Das währende Urheberrecht
Die EU-Urheberrechtsrichtlinie wird verabschiedet. 2003 setzt sie Deutschland um und tritt in Kraft.
Ein neues Urheberrecht muss kommen
Die EU-Kommission kündigt an, das seit 2001 bestehende Urheberrecht länderübergreifend zu vereinfachen. Allerdings kommt es erst 2013 zu konkreten Gespräche über die Reform.
Sabam, das belgische Gegenstück zur GEMA, fordert einen Upload-Filter von Internet-Providern. Der EuGH erklärt den Entwurf genauso wie Internet-Sperren für rechtswidrig.
16. Februar: Sabam fordert einen Upload-Filter für soziale Netzwerke und scheitert wieder. Der EuGH fällt ein Grundsatzurteil: Ein solcher Filter verstoße gegen das „Verbot einer allgemeinen Überwachungspflicht“.
22. März: Musiker und Autor Sven Regener tritt mit einer Wutrede eine Debatte um das Urheberrecht los. Demnach habe YouTube „ein Geschäftsmodell, das darauf beruht, dass diejenigen, die den Inhalt liefern, nichts bekommen“.
13. Mai: Oppositionsführer SPD fordert von der schwarzgelben Bundesregierung, das Urheberrecht zu modernisieren. Internet-Uploads würden dazu führen, dass Kreative um ihren Lohn gebracht würden.
28. März: Eine Studie der EU-Kommission zeigt, dass (auch illegale) Internet-Uploads einen positiven Effekt auf das Kaufverhalten der Nutzer hat. Wer die Inhalte sieht, bezahlt eher dafür, als wenn er gar nichts von ihnen weiß.
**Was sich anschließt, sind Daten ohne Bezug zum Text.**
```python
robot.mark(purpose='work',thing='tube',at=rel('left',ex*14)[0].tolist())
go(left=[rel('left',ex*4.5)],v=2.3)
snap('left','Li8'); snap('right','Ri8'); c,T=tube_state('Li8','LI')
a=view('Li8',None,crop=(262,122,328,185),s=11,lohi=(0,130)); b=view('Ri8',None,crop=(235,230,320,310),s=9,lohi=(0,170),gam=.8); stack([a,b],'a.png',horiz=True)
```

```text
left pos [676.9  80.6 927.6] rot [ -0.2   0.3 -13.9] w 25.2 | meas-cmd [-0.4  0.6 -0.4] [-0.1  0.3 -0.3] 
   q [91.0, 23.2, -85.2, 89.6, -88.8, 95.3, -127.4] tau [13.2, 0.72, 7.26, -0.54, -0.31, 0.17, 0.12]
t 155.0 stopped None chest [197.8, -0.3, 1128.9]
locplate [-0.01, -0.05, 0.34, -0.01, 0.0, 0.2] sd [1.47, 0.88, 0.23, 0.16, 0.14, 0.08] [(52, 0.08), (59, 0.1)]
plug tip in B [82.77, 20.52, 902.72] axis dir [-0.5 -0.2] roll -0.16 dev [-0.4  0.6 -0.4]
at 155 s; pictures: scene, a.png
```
30. Mai: Das Urteil des Berliner Landgerichts im Techno-Viking-Prozess zeigt, dass weder Memes noch virale Videos vom Urheberrecht ausgeschlossen sind.
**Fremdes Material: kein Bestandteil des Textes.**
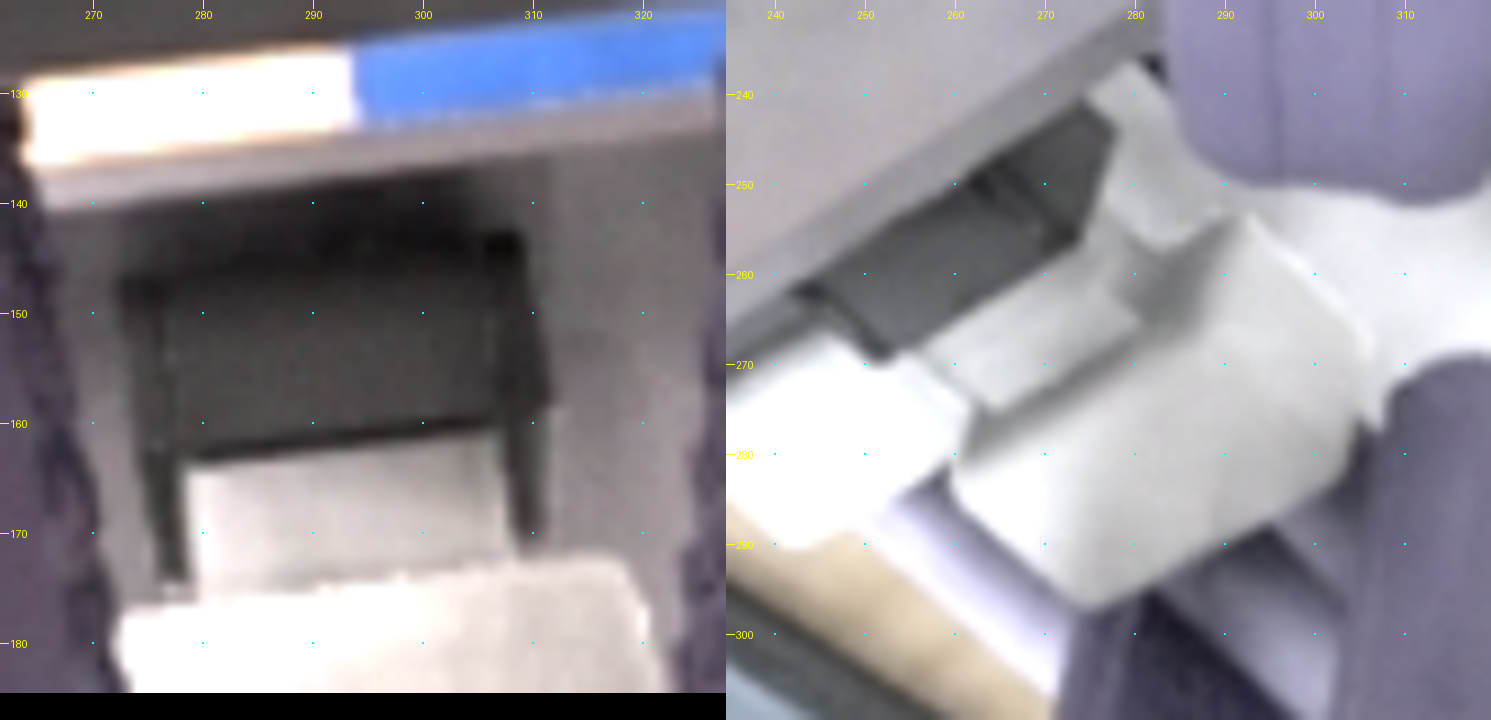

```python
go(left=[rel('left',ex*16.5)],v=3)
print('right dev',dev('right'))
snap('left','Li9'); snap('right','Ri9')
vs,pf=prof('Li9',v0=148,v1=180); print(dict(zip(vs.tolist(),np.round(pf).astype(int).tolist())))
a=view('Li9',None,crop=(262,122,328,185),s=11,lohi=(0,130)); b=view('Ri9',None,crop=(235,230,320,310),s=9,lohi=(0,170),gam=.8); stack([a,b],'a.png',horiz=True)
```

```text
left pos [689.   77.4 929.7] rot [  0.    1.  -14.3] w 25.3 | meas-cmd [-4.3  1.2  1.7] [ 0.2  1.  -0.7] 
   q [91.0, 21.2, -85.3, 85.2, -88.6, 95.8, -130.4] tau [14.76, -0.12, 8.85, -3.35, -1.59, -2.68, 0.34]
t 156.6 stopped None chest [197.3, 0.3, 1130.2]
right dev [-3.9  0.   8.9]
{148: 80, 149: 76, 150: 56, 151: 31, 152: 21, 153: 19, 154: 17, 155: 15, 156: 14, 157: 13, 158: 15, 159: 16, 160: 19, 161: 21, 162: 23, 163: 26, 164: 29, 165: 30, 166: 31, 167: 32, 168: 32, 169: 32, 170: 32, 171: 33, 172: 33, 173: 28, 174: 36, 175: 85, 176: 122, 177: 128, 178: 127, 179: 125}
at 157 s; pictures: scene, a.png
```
Zwischen 2013 und 2016: Die EU-Kommission überprüft das geltende Urheberrecht. Zunächst geht es um das allgemeine Urheberrecht, später werden Plattformen, Verleger und Nutzer zu Rate gezogen.
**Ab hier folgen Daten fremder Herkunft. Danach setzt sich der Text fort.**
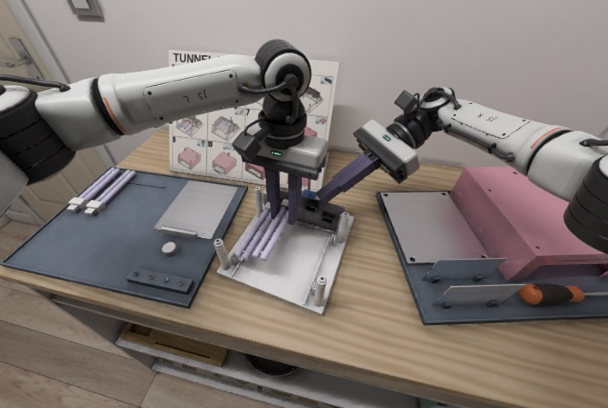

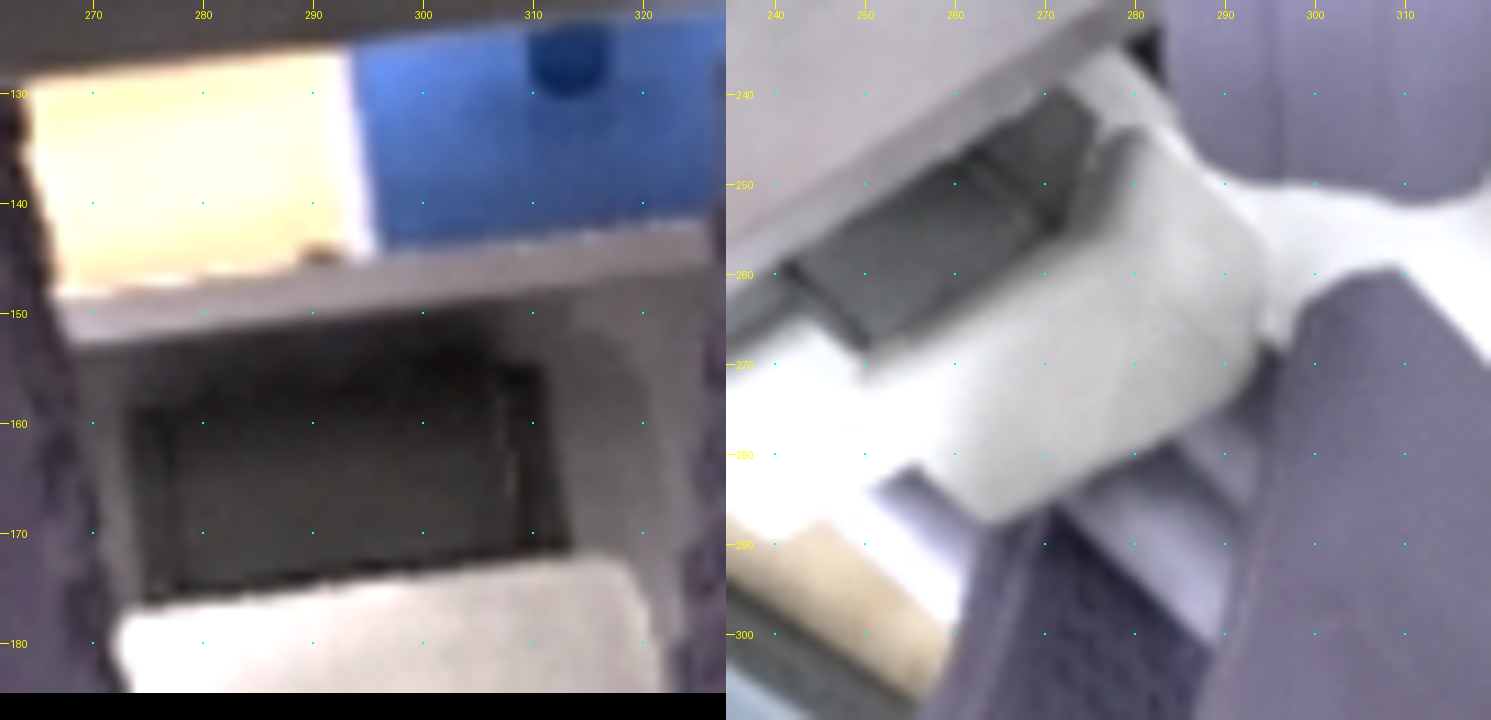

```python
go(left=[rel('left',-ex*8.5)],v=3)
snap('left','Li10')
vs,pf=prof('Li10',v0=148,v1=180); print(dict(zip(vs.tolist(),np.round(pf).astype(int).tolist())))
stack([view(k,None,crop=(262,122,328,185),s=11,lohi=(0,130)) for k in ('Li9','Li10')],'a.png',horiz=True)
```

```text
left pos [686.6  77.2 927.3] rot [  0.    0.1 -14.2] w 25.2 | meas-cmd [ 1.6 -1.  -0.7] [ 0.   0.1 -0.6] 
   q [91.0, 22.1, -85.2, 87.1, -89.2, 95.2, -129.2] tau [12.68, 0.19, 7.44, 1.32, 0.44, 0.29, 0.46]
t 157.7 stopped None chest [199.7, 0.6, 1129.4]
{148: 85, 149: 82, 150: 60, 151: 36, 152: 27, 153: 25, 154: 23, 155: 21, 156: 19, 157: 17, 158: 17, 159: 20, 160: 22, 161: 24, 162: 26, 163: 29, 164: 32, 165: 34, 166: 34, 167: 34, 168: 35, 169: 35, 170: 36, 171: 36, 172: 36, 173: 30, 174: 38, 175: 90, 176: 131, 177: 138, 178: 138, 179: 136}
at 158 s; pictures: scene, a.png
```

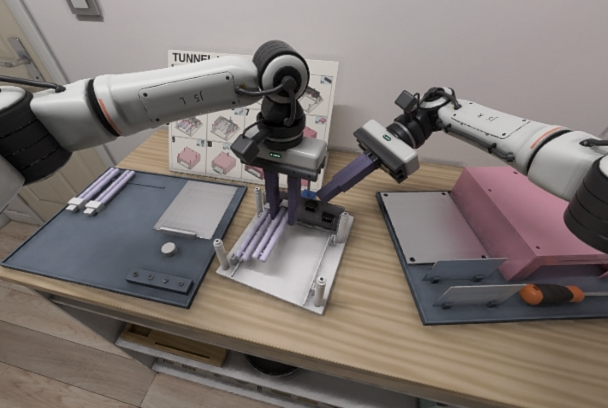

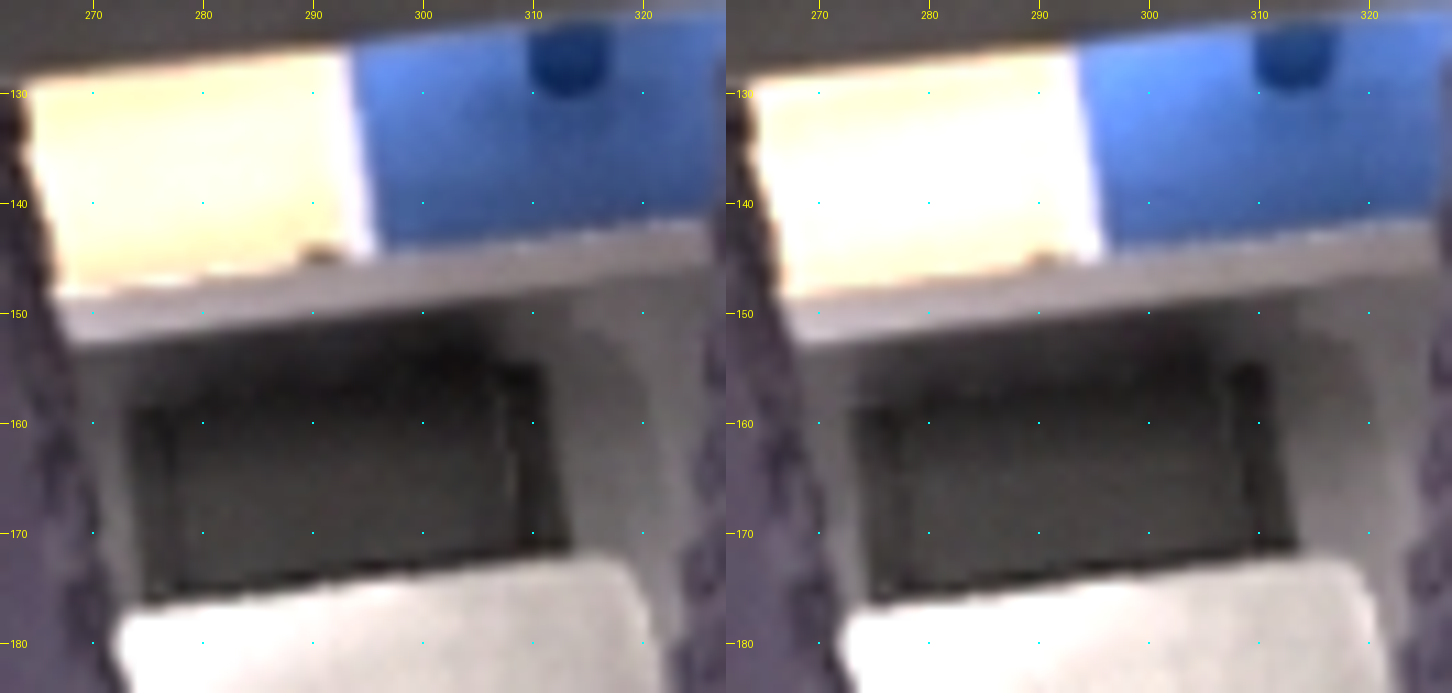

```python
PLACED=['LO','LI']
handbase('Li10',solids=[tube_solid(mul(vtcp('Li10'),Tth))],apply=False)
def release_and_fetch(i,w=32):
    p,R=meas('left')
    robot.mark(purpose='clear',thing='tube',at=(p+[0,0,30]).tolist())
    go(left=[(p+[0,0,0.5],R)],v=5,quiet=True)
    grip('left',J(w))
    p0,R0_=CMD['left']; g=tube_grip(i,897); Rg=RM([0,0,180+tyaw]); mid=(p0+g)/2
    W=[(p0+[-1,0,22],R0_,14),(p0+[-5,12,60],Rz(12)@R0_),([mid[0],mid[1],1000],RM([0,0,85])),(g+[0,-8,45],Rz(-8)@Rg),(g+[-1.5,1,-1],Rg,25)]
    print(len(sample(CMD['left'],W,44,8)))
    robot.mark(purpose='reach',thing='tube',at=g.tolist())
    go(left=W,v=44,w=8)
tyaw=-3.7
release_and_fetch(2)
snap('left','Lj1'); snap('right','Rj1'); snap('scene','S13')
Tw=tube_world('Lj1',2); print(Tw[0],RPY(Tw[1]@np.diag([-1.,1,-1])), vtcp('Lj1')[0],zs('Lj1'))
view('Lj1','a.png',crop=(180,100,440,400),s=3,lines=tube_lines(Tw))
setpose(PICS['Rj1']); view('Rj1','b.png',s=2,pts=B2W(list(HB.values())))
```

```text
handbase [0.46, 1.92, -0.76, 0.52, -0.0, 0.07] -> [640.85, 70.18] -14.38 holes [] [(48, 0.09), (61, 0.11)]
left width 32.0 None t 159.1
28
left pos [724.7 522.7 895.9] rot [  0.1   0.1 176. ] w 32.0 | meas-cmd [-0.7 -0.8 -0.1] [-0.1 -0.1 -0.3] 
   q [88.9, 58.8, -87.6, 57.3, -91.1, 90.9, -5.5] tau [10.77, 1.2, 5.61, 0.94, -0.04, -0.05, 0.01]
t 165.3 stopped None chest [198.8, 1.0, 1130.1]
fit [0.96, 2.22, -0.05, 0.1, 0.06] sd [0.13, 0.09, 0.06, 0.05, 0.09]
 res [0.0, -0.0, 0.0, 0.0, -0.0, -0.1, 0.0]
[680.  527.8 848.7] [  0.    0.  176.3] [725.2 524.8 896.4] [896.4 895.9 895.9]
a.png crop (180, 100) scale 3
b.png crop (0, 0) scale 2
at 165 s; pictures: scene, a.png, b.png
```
05. Juni: Der EuGH entscheidet, dass Streaming nicht der EU-Urheberrechtsrichtlinie unterliegt, da die Inhalte nur „vorübergehend“ zu sehen sind.
Die europäische Digital-Reform beginnt
10. September: Der neue Kommissionspräsident Jean-Claude Juncker beauftragt Günther Öttinger und Andrus Ansip mit der Konzeption eines digitalen europäischen Binnenmarktes.
19. Januar: Im ersten Entwurf der EU-Urheberrechtsreform fordert Julia Reda eine „Fair Use“-Regelung wie in den USA. Lobbyverbände laden sie zu Gesprächen ein.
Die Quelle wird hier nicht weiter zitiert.